Several of the guards around the rim of the old basketball court began to thump the butts of their glaives on the floor. Someone shouted Vote! and others took it up, until the great building echoed and rang with the thunder of the chant: "Vote! Vote! Vote!"

****

"Well, we didn't get the alliance we hoped for," Juniper said.

"No," Mike Havel replied. "But we will. Not right away, but we will. Ms. Arminger played a weak hand pretty good, but I think she knows it too. Astrid and Eilir got their bunch recognized in Corvallis, and that's a start. Plus I think that codebook made a lot of people real thoughtful. Every bit of weight on our side of the balance counts. And the Protector took a heavy public-relations hit."

"Not so bad a one as I'd have liked," Juniper observed. "Alas, would that it were like a story, where you capture the enemy's secret plan and they're undone at a stroke."

"No, Arminger's bitch played defense very well," Signe said. "And you saw that bit at the end of the coded sequence-he's read the list."

Juniper chuckled unkindly; then her voice grew sober. "There's one thing that's bothering me, then, Mike, Signe. If Sandra knows the Corvallans will ally with us eventually: what will her husband do when she tells him?"

Mike Havel looked at his wife. He could tell the same thought was running through both their minds.

Well, shit. He'll strike before that can happen, is what.

Signe scowled over at the Protectorate party; an attendant was draping a spectacular ermine cloak around Sandra's shoulders, a waterfall of shining black-streaked white fur that swung to her ankles. It must be heavy, but there was a coach drawn up to spare her the effort of walking in it; the space immediately outside the entrance was kept clear for the VIPs.

"I wonder what went on there-" Havel began, and then stopped as Tiphaine walked towards the Dunedain party. "And wouldn't I like to be a fly on someone's head there!"

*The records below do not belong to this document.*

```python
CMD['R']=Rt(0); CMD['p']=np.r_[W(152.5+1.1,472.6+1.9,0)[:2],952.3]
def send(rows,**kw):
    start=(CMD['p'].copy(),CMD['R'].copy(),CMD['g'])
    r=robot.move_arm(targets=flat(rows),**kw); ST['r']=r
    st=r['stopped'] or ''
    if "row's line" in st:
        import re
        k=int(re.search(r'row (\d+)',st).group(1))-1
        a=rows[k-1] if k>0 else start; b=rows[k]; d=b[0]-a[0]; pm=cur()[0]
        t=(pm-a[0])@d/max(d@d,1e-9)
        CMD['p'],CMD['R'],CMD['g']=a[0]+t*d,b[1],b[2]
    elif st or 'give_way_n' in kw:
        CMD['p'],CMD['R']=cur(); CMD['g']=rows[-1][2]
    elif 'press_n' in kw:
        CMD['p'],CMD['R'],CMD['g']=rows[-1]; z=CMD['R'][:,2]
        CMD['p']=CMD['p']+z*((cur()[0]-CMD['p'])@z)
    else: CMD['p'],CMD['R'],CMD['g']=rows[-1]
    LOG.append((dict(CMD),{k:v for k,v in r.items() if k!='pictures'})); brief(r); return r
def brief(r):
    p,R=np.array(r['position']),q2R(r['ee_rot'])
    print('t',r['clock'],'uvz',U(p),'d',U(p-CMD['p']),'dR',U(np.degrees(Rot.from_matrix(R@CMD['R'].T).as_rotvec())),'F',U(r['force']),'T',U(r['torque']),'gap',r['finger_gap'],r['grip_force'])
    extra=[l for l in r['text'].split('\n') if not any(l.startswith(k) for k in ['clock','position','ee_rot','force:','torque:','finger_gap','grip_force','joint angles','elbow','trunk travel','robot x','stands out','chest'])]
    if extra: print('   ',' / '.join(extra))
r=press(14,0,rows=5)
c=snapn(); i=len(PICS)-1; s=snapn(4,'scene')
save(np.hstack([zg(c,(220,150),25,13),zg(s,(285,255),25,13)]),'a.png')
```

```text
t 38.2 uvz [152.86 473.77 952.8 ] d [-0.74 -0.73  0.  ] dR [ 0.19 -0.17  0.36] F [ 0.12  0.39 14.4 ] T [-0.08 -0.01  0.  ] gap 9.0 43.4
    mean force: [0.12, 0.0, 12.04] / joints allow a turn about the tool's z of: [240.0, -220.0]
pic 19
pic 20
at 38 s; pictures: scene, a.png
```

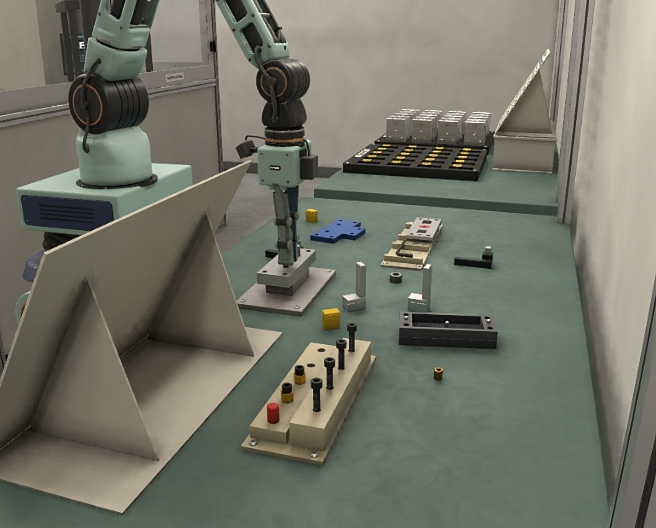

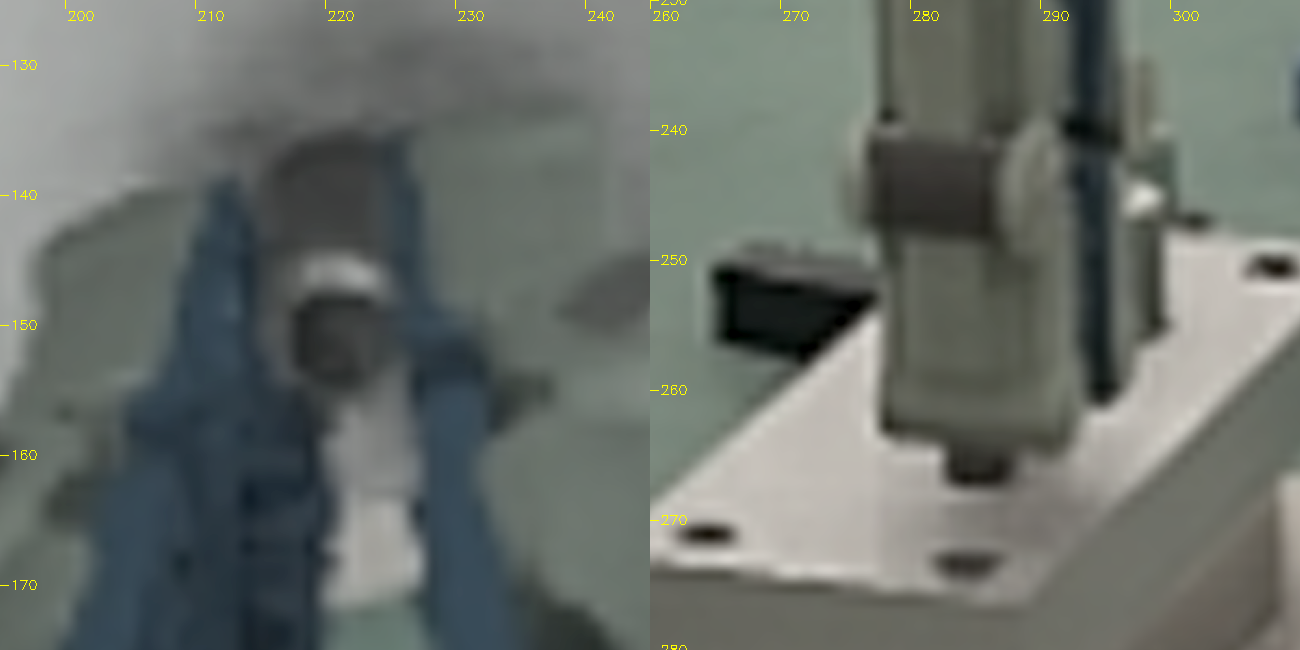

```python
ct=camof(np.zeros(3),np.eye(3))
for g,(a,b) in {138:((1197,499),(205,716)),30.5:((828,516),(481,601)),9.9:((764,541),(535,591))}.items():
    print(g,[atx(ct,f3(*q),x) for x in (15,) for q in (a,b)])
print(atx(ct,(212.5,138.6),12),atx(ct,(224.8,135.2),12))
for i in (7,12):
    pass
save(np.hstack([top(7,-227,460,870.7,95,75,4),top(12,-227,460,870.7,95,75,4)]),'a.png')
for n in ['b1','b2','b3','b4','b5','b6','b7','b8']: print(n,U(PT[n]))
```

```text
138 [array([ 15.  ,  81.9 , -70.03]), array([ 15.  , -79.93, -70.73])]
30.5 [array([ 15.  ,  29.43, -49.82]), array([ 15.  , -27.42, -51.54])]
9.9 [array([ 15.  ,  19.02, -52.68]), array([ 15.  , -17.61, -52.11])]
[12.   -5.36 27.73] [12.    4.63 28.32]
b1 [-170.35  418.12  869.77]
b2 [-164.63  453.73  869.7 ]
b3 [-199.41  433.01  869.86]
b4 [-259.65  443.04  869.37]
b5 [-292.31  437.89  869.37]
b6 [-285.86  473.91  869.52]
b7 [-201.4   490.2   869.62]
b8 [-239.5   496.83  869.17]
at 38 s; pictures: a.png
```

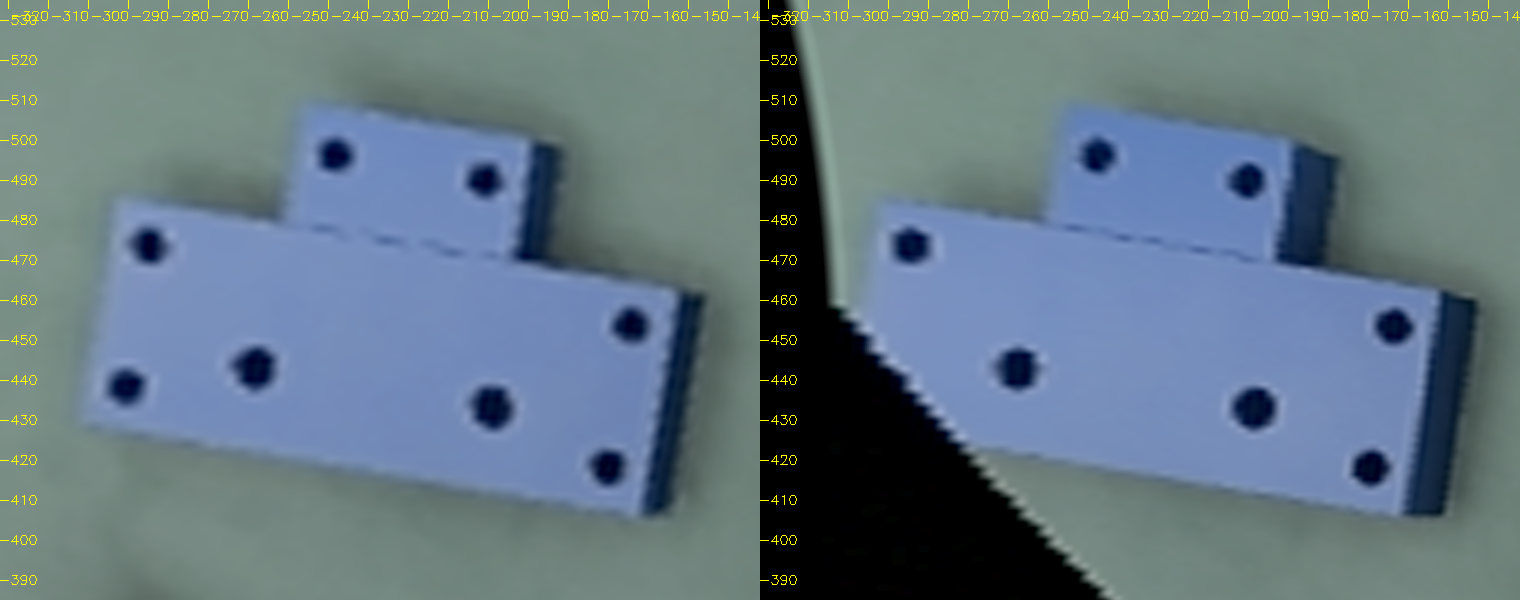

"So," Astrid said, sneering slightly. "Bauglannen i gos?" Which meant "you chickened out, neener neener," more or less. "Didn't like the thought of that knife duel?"

"Not at all," Tiphaine said, with a smile of amusement copied from Sandra Arminger, and none the worse for that. "I'm going to kill you, all right. But you haven't suffered enough yet."

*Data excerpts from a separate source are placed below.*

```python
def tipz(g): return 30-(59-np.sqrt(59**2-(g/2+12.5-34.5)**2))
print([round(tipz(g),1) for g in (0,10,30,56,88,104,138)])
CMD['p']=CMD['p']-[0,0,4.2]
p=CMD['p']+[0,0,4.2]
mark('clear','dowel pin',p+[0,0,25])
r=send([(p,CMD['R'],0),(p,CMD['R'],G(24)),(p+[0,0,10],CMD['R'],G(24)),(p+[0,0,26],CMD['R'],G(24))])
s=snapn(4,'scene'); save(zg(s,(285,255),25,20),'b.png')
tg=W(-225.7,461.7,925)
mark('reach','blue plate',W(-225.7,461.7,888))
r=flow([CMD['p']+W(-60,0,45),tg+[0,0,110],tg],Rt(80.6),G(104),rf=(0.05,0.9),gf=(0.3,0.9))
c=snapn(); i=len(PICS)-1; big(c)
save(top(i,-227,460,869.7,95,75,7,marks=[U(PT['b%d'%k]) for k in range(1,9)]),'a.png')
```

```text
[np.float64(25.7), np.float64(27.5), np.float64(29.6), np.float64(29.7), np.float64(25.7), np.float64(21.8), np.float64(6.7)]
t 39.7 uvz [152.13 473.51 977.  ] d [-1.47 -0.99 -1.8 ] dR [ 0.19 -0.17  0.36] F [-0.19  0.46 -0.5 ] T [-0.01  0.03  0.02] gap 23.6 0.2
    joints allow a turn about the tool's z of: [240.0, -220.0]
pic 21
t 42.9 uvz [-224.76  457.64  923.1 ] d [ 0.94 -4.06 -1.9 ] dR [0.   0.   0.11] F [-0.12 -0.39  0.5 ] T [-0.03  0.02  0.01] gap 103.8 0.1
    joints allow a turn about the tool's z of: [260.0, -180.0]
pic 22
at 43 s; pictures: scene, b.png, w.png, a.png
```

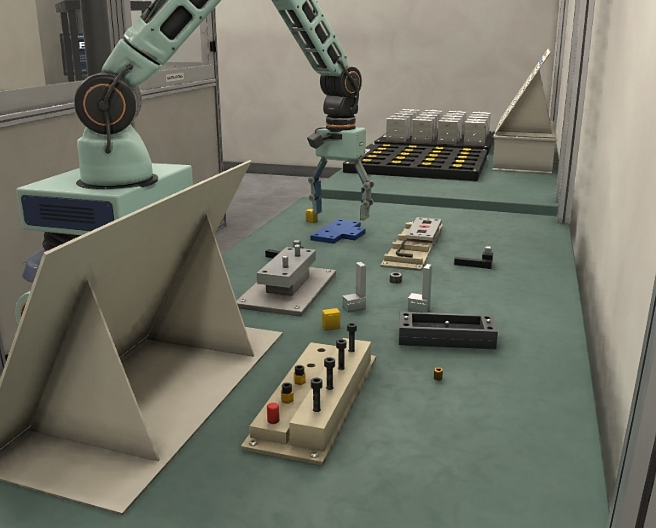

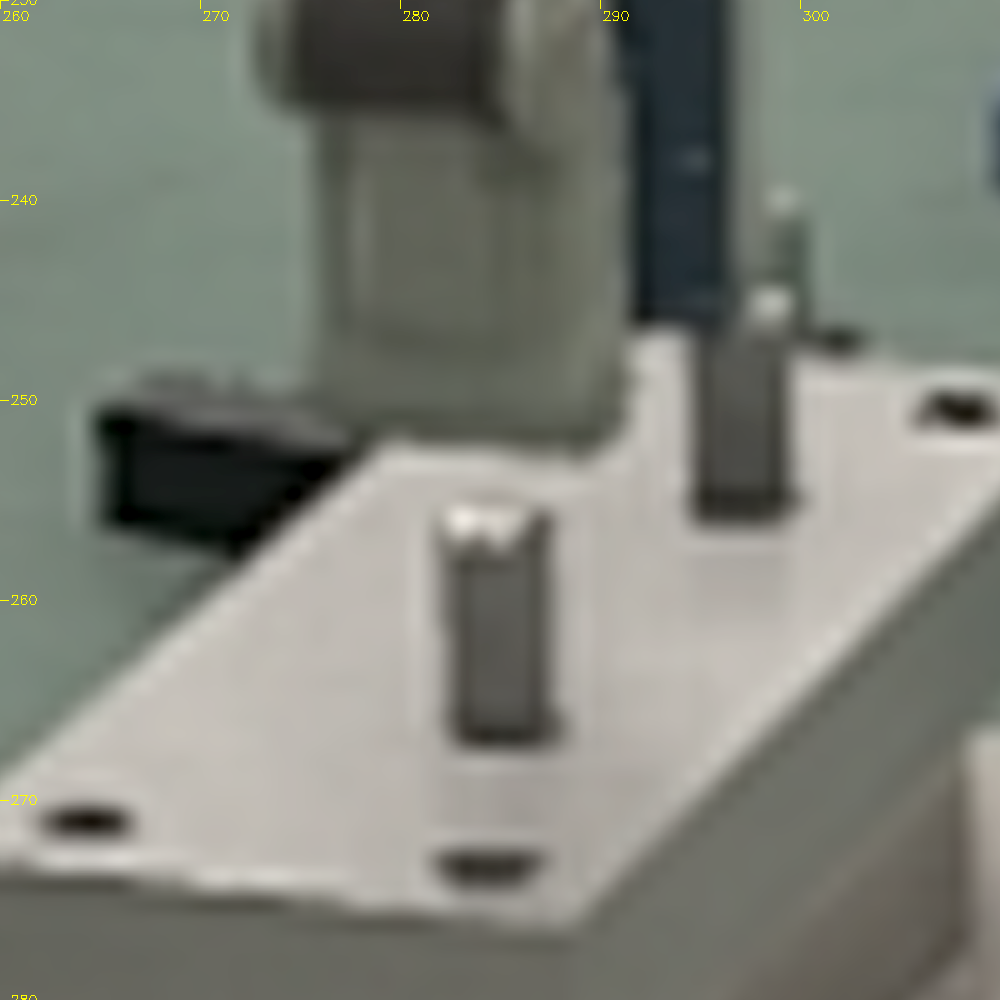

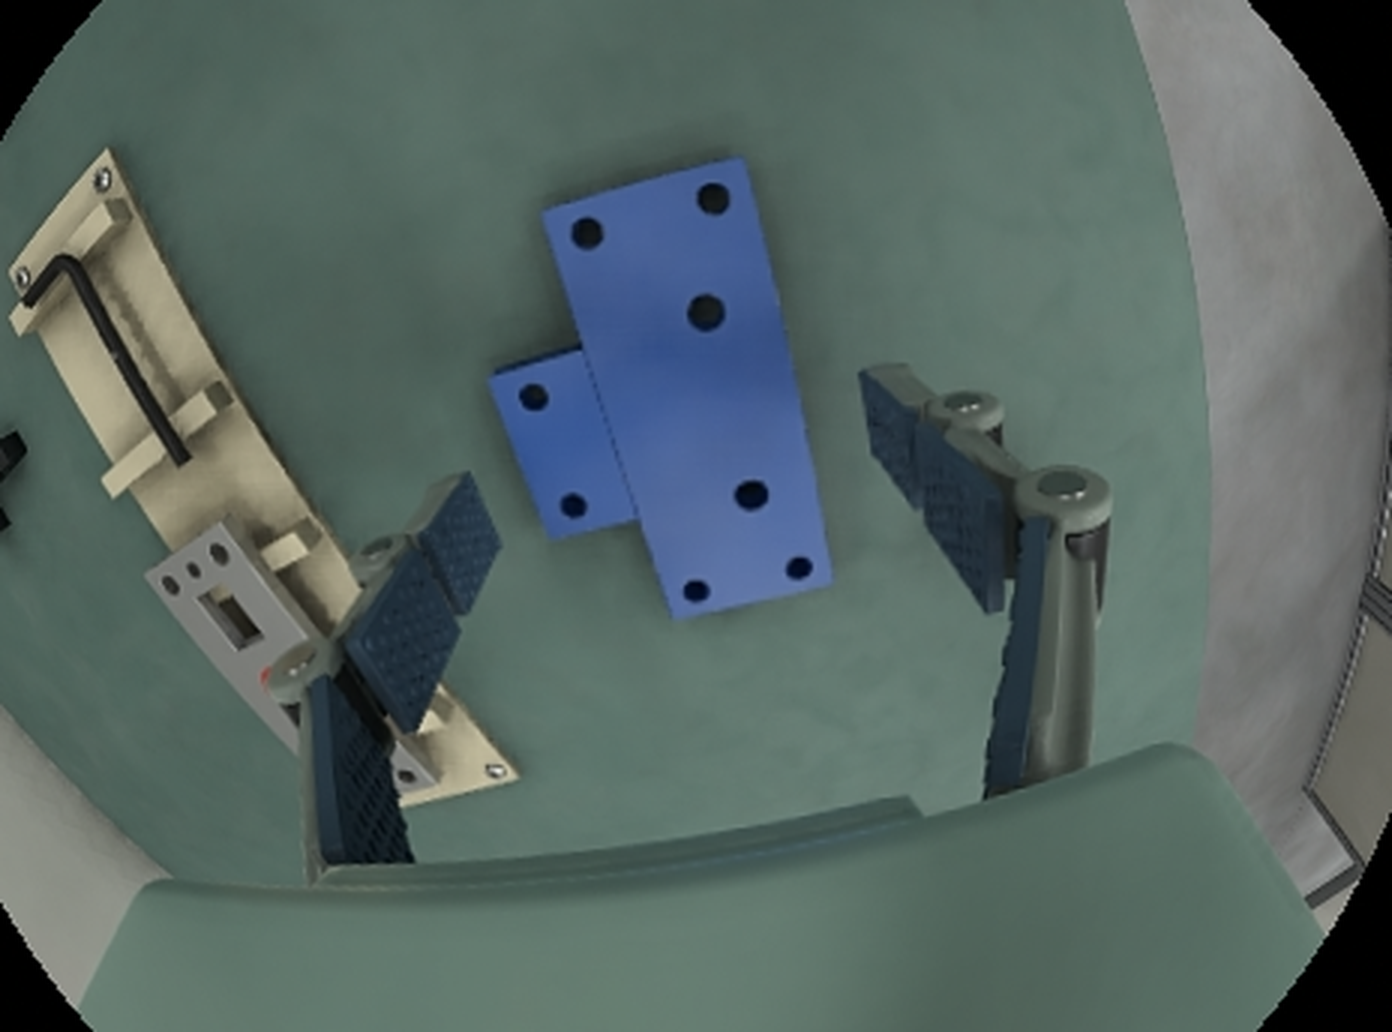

She turned on her heel, throwing a final word over her shoulder: "I don't know if I'll be able to bring myself to kill you, in the end-because by then, it's going to be a relief."

Chapter Nine

Dun Fairfax, Willamette Valley, Oregon

March 5th, 2008/Change Year 9

"W hoa, there," Sam Aylward said; he could see his stepdaughter Tamar heading his way down the lane from the Dun, with her pair of little red-and-white oxen following behind pulling a two-wheeled cart. "Dinner's on its way. Steady, steady. Whoa, boys."

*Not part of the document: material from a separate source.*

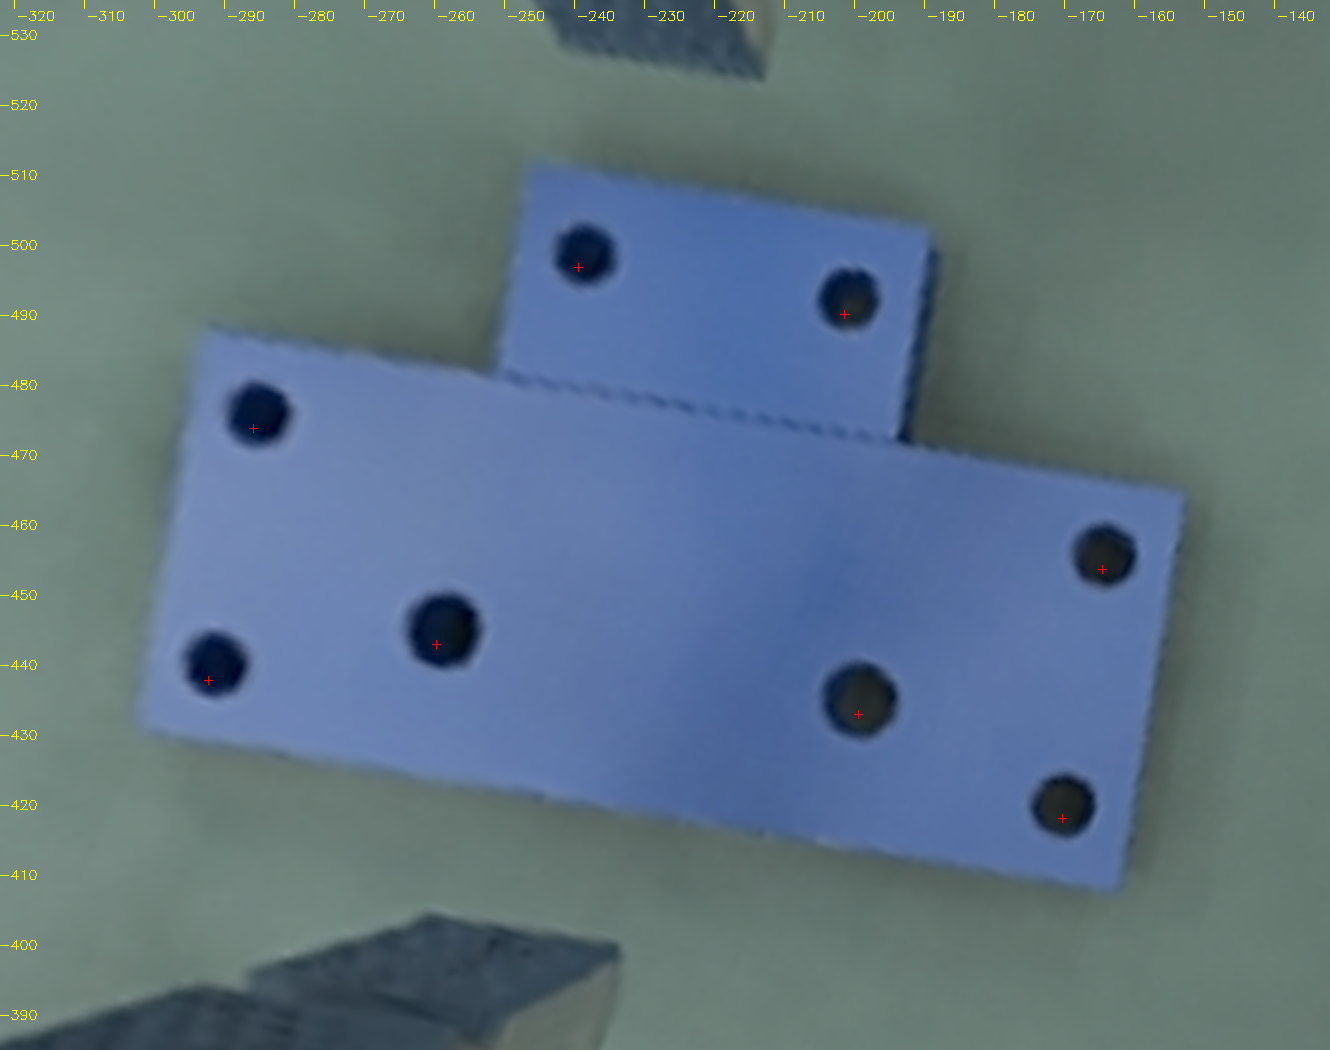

This would be the last furrow; the field was a little under five acres, gently rolling land near the southwest part of his farm and on the boundary line between Dun Fairfax and Dun Carson; he could see plow teams at work over there too, now and then. Four miles to an acre, back and forth with a double-bottom riding plow that left a yard-wide swath of turned earth; they'd started on this field when the sky was just turning gray with dawn. It was an hour past noon now, and he'd driven the two-horse team back and forth the full twenty miles at about the speed of a man walking briskly, with ten-minute rests every hour. The disks ahead of the plow-blades cut into the sod of the lea-pasture with a long shhhhsshsh, and then the shares made a multiple crinkling tink sound beneath it as the thicker roots of the sainfoin parted before the steel.